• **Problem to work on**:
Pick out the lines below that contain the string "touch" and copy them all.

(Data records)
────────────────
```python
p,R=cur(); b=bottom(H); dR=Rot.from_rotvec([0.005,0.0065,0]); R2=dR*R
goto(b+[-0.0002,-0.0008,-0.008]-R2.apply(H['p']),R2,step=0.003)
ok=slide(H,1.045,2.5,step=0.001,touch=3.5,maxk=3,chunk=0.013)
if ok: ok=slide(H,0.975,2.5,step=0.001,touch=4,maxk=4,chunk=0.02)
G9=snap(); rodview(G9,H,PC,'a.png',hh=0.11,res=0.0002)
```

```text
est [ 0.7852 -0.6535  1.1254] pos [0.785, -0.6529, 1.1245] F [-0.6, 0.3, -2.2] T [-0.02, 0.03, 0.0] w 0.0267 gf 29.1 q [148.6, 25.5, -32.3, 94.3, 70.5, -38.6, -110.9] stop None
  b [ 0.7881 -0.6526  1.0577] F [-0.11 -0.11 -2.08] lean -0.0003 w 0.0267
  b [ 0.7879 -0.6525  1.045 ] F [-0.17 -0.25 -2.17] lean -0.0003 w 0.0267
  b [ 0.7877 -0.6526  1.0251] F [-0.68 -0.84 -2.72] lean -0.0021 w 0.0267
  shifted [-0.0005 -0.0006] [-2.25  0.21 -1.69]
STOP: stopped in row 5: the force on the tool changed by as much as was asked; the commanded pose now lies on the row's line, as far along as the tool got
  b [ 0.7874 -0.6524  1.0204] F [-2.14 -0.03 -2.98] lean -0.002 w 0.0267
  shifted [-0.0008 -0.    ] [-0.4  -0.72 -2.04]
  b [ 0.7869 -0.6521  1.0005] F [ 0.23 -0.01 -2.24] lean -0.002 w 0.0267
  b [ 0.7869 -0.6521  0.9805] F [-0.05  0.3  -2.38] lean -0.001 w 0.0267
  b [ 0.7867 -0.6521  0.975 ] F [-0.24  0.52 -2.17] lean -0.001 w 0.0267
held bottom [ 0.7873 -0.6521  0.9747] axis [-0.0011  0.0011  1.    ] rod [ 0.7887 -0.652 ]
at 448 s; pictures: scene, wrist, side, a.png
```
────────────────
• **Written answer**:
ok=slide(H,1.045,2.5,step=0.001,touch=3.5,maxk=3,chunk=0.013)
if ok: ok=slide(H,0.975,2.5,step=0.001,touch=4,maxk=4,chunk=0.02)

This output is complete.